We all hear it "everything changes when you become a mom" But what does that actually mean?
There's changes that happens in fatherhood too, but for now we'll focus on moms!
We hear this all the time. From our mothers, grandmothers, aunts, friends, 'friends,' co-workers, social media and the actual media. But what does it actually mean?
I think most women, before becoming mothers, naively think this just means you sleep less, you gain weight, have more stretch marks and perhaps some saggier boobs. And yes some of this can certainly happen but these superficial changes don't change you in the way our mothers mean.
Seeing those two little pink lines is just the kick off, some women may have symptoms before taking the test and some magical unicorn women may have little to no symptoms throughout the duration of their pregnancy, but we all start to imagine the little life growing inside us. With no popping belly we have no reason to cradle our lower bellies yet you'll find newly pregnant moms still doing so, perhaps even staring at the space where they know their child is growing.
Generally speaking moms begin to feel connected to their babies very early on, this is also why women become very upset over early miscarriages. From the outside it may seem like an idea of a baby but for the pregnant women it was very real.

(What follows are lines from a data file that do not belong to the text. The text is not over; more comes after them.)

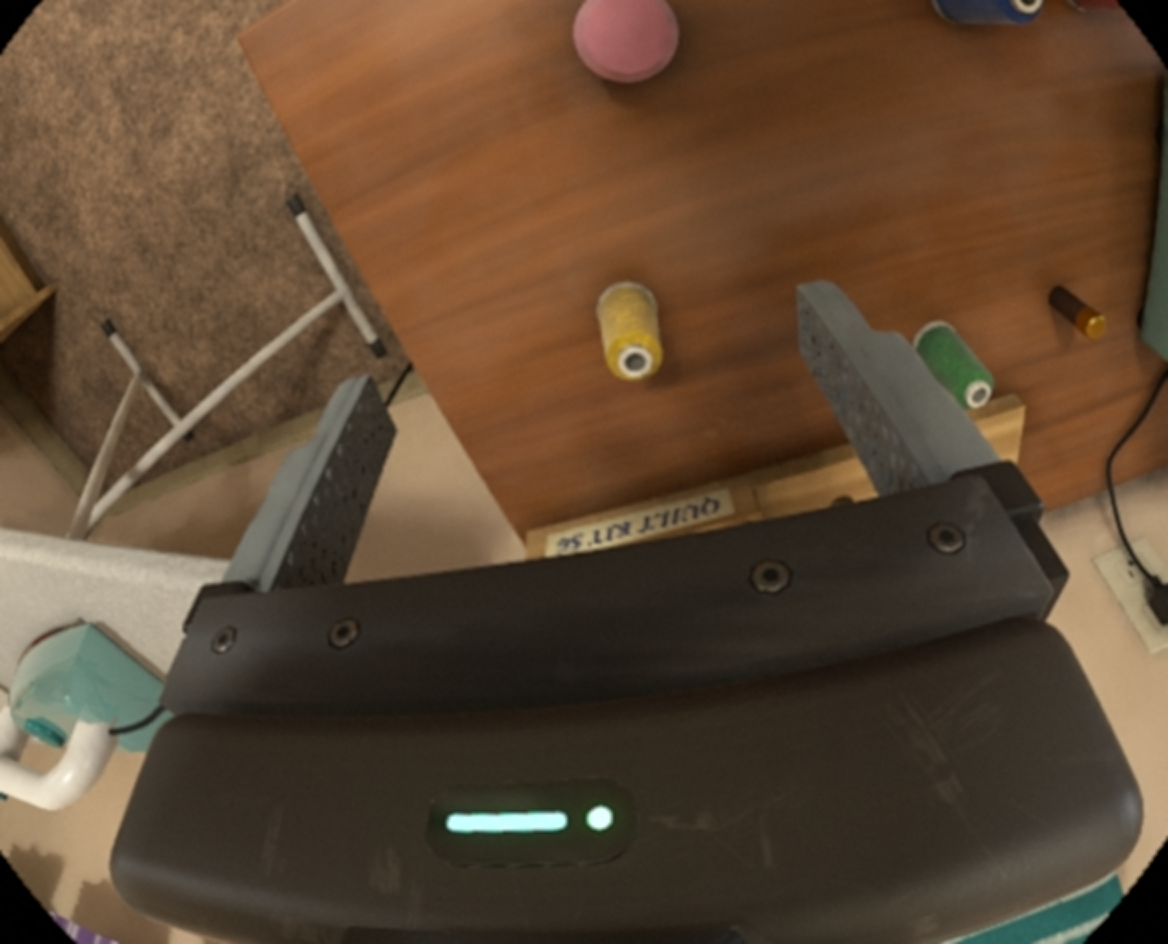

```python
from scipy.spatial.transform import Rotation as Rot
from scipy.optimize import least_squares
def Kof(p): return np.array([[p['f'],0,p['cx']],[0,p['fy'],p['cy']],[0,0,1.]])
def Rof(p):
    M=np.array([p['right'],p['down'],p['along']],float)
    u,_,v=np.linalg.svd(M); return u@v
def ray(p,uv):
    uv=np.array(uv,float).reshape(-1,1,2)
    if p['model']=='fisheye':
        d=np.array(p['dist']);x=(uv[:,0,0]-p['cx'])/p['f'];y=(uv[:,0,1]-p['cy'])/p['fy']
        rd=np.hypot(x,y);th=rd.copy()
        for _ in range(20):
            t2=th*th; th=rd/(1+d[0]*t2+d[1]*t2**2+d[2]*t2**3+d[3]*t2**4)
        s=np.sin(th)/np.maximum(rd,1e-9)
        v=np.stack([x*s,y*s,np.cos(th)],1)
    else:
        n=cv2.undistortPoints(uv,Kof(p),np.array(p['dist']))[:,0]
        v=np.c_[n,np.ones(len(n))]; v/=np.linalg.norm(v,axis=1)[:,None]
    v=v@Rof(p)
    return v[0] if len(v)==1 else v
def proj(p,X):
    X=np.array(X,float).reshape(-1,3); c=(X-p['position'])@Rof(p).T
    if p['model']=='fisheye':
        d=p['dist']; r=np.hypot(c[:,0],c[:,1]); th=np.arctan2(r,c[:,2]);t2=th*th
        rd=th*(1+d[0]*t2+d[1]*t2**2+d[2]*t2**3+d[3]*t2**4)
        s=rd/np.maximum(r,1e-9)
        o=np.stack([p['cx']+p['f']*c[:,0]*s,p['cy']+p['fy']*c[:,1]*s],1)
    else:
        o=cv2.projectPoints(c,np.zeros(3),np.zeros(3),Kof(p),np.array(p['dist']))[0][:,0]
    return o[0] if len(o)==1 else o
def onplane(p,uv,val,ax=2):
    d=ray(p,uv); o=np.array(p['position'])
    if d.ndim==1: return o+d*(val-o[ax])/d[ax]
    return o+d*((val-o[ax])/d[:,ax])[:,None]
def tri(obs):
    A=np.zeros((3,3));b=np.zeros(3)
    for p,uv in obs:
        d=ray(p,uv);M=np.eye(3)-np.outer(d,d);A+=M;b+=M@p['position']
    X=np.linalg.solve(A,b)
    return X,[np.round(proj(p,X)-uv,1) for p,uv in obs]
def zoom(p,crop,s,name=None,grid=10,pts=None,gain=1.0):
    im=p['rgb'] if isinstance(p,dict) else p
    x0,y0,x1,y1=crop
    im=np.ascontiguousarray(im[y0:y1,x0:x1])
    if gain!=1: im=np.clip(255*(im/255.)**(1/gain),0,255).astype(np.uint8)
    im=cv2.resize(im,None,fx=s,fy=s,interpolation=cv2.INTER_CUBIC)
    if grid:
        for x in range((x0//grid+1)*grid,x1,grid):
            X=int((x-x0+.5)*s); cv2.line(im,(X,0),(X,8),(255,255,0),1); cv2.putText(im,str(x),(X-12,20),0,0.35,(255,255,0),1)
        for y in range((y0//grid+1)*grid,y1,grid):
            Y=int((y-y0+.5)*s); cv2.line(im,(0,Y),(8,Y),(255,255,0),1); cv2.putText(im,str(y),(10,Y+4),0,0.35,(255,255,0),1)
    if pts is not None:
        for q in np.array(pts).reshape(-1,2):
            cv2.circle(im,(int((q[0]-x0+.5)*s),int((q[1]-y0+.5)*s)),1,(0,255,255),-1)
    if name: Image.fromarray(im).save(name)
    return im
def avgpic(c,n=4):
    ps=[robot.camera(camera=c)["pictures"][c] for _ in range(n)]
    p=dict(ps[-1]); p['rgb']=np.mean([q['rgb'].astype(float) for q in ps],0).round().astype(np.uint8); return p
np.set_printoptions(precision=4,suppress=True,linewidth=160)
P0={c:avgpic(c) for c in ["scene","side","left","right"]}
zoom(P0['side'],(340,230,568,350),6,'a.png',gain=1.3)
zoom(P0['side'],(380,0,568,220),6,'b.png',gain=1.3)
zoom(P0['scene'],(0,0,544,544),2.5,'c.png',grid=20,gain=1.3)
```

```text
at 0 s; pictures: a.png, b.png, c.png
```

As women progress in their pregnancy there's a TON of physical changes happening to Mom including the shrinking of parts of her brain. For many women when they hears this they laugh (or cry) thinking about the serious brain fog that has settled in, but it's an important part of preparing women to be mother and 'pruning' our brains.
After our babies are born we may feel like we're going crazy because we're forgetting things that used to seem important but now aren't. But inexplicably we are so tuned into our babies that you may think you hear crying before they even start, or smell a poopy diaper from across the house. Our priorities are shifting, our identities are moving from focusing on ourselves and our spouses, to our children. Our legacy. Tiny, vulnearable little babies. Entirely in our care, they don't come with a user manual so we fear we won't do it 'correctly.' Luckily and unluckily there is no right or wrong way to parent. You will figure out your individual child, what works for them and what doesn't.

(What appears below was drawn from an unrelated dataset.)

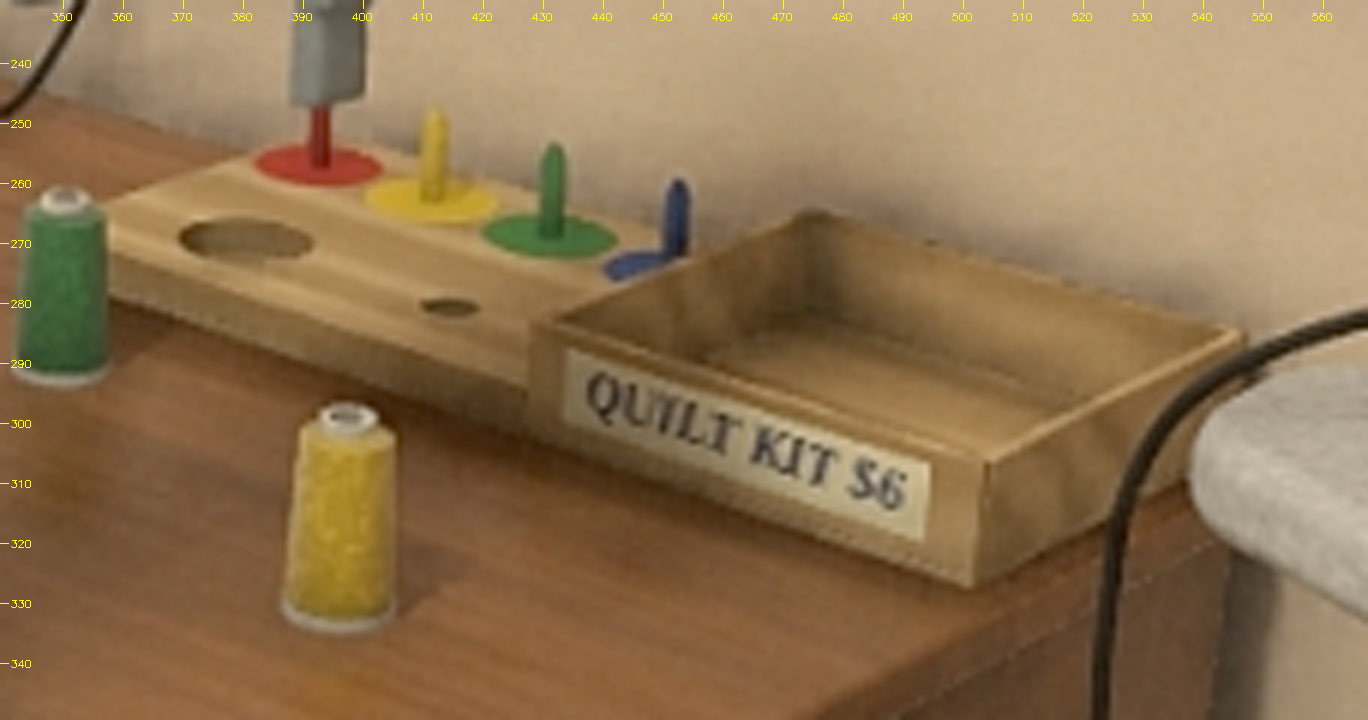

As our children grow our sense of perspective continues to shift as you start to think about the world and how your child fits into it. You may find that a true crime lover has lost their taste for it after having a child, unable to bear the idea of somebody hurting someone's else's baby. Apolitical people may seemingly and suddenly become involved in their local government, PTA or neighbor groups to understand how the environment will affect their kids. Friends who may not have children yet can become upset that you're 'changing.' Why can't you just bring the baby? May be something reformed nightowls could hear.
It's okay that you're changing as you grow into motherhood. You're not a different person so much as there is more depth, more facets, more character. You didn't lose yourself so much as you gained a new side of you. And the first time you get the opportunity for a night away with your husband, or a girls trip, you'll have a completely renewed appreciation for an uninterrupted night.